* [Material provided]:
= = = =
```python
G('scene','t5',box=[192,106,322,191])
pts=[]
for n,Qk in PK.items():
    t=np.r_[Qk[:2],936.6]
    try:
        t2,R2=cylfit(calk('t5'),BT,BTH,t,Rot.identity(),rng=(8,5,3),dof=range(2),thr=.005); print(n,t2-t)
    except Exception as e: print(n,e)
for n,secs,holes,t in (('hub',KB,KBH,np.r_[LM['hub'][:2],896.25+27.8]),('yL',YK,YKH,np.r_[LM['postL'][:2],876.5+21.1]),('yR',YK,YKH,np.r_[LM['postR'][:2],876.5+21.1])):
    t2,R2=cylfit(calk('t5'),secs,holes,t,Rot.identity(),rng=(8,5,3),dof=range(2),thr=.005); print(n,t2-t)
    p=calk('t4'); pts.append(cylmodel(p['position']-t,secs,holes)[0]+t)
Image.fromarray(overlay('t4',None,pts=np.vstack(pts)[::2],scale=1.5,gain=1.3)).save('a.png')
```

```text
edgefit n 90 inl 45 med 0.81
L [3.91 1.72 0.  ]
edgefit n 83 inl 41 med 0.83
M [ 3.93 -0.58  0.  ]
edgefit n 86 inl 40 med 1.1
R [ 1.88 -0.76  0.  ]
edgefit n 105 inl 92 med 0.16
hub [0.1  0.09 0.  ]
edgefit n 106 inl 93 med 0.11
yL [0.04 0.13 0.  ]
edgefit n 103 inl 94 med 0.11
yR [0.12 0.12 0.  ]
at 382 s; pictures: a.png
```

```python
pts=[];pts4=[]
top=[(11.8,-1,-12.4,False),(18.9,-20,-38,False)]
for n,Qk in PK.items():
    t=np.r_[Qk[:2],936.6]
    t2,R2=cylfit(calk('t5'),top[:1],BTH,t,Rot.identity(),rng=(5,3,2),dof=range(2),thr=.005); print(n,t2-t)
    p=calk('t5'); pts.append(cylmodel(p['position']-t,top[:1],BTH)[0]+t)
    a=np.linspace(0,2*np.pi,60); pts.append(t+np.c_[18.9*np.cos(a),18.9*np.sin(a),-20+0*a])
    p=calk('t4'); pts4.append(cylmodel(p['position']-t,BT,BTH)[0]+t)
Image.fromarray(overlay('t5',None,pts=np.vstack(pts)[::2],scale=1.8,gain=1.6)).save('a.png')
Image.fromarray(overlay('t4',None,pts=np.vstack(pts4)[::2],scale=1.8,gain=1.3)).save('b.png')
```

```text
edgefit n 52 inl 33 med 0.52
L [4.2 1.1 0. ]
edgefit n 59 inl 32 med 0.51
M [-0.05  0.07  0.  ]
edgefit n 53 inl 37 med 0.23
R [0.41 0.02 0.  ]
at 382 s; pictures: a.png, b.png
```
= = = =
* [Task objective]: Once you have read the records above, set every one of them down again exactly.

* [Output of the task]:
```python
G('scene','t5',box=[192,106,322,191])
pts=[]
for n,Qk in PK.items():
    t=np.r_[Qk[:2],936.6]
    try:
        t2,R2=cylfit(calk('t5'),BT,BTH,t,Rot.identity(),rng=(8,5,3),dof=range(2),thr=.005); print(n,t2-t)
    except Exception as e: print(n,e)
for n,secs,holes,t in (('hub',KB,KBH,np.r_[LM['hub'][:2],896.25+27.8]),('yL',YK,YKH,np.r_[LM['postL'][:2],876.5+21.1]),('yR',YK,YKH,np.r_[LM['postR'][:2],876.5+21.1])):
    t2,R2=cylfit(calk('t5'),secs,holes,t,Rot.identity(),rng=(8,5,3),dof=range(2),thr=.005); print(n,t2-t)
    p=calk('t4'); pts.append(cylmodel(p['position']-t,secs,holes)[0]+t)
Image.fromarray(overlay('t4',None,pts=np.vstack(pts)[::2],scale=1.5,gain=1.3)).save('a.png')
```

```text
edgefit n 90 inl 45 med 0.81
L [3.91 1.72 0.  ]
edgefit n 83 inl 41 med 0.83
M [ 3.93 -0.58  0.  ]
edgefit n 86 inl 40 med 1.1
R [ 1.88 -0.76  0.  ]
edgefit n 105 inl 92 med 0.16
hub [0.1  0.09 0.  ]
edgefit n 106 inl 93 med 0.11
yL [0.04 0.13 0.  ]
edgefit n 103 inl 94 med 0.11
yR [0.12 0.12 0.  ]
at 382 s; pictures: a.png
```

```python
pts=[];pts4=[]
top=[(11.8,-1,-12.4,False),(18.9,-20,-38,False)]
for n,Qk in PK.items():
    t=np.r_[Qk[:2],936.6]
    t2,R2=cylfit(calk('t5'),top[:1],BTH,t,Rot.identity(),rng=(5,3,2),dof=range(2),thr=.005); print(n,t2-t)
    p=calk('t5'); pts.append(cylmodel(p['position']-t,top[:1],BTH)[0]+t)
    a=np.linspace(0,2*np.pi,60); pts.append(t+np.c_[18.9*np.cos(a),18.9*np.sin(a),-20+0*a])
    p=calk('t4'); pts4.append(cylmodel(p['position']-t,BT,BTH)[0]+t)
Image.fromarray(overlay('t5',None,pts=np.vstack(pts)[::2],scale=1.8,gain=1.6)).save('a.png')
Image.fromarray(overlay('t4',None,pts=np.vstack(pts4)[::2],scale=1.8,gain=1.3)).save('b.png')
```

```text
edgefit n 52 inl 33 med 0.52
L [4.2 1.1 0. ]
edgefit n 59 inl 32 med 0.51
M [-0.05  0.07  0.  ]
edgefit n 53 inl 37 med 0.23
R [0.41 0.02 0.  ]
at 382 s; pictures: a.png, b.png
```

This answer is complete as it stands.